Medium Neutral Citation: R v JH [2018] NSWDC 65
Hearing dates: 12 March 2018
Decision date: 16 March 2018
Jurisdiction:Criminal
Before: Mahony SC DCJ
Decision:

Accused held unfit to stand trial

Catchwords: Fitness to be tried; “Presser” criteria
Legislation Cited: Crimes Act 1900
Mental Health (Forensic Provisions) Act 1990
Cases Cited: R v Kesavarah (1994) 181 CLR 230; [1994] HCA 41
R v Presser (1958) ALR 128
Category:Principal judgment
Parties: Director of Public Prosecutions (Crown)
JH (Accused)
Representation: B Queenan (Crown
S Walsh (Accused)
File Number(s): 16/229544
Publication restriction: S 7 Suppression and Non-Publication Order for identity of Accused and Complainants

inquiry into the fitness of the accused to stand trial

Introduction

  1. On 12 March 2018 an inquiry was held under the provisions of the Mental Health (Forensic Provisions) Act 1990 (“MHFPA”) as to the fitness of the accused to stand trial on seven charges contained in an Indictment.

  2. The accused had not been arraigned on that Indictment and I determined, pursuant to s 8 of the MHFPA, that an inquiry should be conducted before the hearing of the proceedings in respect of the offences contained in the Indictment.

  3. Section 11 of the MHFPA provides that the question of a person’s unfitness to be tried for an offence is to be determined by Judge alone. Section 11(2) provides that any determination must include the principles of law applied by the Judge and the findings of fact on which the Judge relied. Section 12 provides that the inquiry is not to be conducted in an adversary manner and that the onus of proof does not rest on any particular party.

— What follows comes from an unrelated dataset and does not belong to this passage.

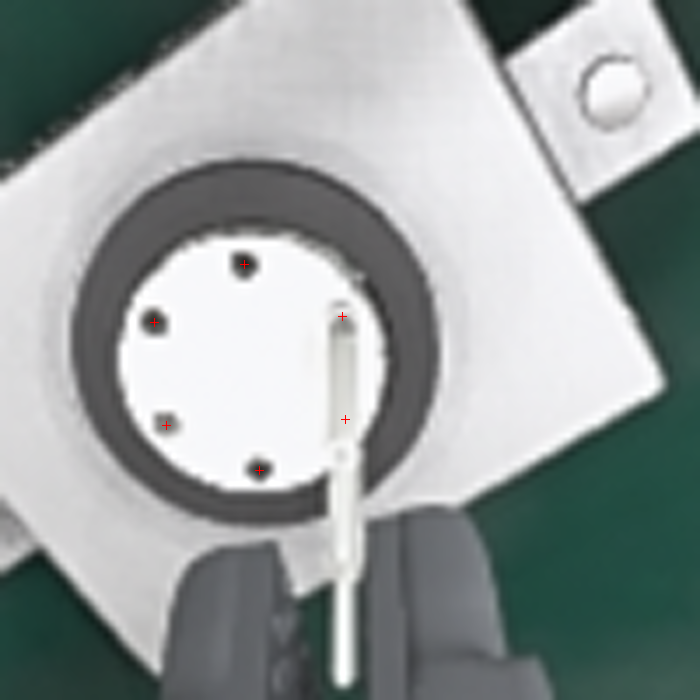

  4. At the conclusion of the inquiry into the accused’s fitness to be tried, I determined that I had come to a conclusion that the accused was unfit to be tried and that I would deliver my reasons on Friday 16 March 2018, as I was presiding over a busy list on circuit in Taree, with a trial due to commence. The following reasons include the principles of law relied on by me and my findings of fact.

Evidence on the fitness inquiry

  1. The Crown case included the Crown case statement which became Ex A, a report of Dr Steven Allnutt dated 5 June 2017 (Ex B), and report of Dr Susan Pulman dated 22 February 2018 (Ex C).

  2. The accused relied on a report of Ms Laura Durkin, clinical and forensic psychologist dated 20 February 2017 (Ex 1).

The Crown case

  1. Each of the seven charges on the Indictment occurred on 24 July 2016. They involved two complainants, TW, aged 10 years, who had a cognitive impairment and suffered from dyspraxia, and MC, who was eight years. The two complainants were friends and would regularly spend time with one another.

  2. The accused was aged 23 years at the time of the alleged offences. He suffered cerebral palsy and uses an electric wheelchair for transportation. He lives in Taree with his parents.

  3. On Sunday 24 July 2016, the two complainants were riding their pushbikes together in Taree, when they ran into the accused. The accused led the two complainants to a set of stables near the Taree racecourse.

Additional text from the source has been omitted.